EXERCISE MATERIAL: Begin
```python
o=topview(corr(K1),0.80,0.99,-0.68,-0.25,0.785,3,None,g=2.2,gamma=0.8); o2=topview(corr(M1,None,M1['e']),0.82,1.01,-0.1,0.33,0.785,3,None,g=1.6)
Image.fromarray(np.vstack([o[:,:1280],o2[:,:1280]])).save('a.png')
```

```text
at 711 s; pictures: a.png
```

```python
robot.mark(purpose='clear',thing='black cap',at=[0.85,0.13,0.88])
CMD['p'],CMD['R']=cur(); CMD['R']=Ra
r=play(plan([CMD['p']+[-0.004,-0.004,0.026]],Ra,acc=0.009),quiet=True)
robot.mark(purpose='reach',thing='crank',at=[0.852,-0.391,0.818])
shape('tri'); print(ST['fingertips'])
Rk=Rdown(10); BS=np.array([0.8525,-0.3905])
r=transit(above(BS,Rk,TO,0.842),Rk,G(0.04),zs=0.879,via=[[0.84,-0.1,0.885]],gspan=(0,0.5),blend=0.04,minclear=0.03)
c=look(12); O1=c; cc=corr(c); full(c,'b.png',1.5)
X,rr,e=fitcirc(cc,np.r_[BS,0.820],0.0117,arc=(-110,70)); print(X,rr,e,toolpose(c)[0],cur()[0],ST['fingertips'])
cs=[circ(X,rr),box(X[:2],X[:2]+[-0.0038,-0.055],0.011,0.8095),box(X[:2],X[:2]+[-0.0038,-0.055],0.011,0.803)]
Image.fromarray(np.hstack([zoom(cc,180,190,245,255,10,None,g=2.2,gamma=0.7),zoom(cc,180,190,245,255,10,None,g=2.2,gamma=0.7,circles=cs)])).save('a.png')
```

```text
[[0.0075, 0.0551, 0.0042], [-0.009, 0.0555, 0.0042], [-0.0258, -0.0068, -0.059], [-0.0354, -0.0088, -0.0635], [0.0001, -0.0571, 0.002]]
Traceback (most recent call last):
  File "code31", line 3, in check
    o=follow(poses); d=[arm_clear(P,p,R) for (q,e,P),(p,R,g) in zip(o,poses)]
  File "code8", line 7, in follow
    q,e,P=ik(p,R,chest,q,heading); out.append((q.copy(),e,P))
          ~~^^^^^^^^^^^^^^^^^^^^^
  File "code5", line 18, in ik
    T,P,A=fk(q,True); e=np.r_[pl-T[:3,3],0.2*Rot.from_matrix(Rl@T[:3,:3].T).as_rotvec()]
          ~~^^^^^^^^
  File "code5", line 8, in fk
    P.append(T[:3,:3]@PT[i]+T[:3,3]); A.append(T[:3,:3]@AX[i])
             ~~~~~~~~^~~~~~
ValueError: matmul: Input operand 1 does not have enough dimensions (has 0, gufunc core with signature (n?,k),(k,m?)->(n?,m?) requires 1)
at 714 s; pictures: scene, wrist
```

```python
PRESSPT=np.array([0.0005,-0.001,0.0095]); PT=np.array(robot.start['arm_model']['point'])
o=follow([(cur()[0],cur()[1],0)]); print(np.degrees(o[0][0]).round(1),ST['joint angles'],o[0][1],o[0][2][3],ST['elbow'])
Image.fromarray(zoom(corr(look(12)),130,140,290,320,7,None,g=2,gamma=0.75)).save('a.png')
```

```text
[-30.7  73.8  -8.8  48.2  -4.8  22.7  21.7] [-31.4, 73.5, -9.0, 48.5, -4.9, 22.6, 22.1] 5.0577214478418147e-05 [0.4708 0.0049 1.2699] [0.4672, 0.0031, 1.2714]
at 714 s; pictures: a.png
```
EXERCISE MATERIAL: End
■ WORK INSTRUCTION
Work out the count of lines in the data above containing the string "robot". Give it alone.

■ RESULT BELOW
3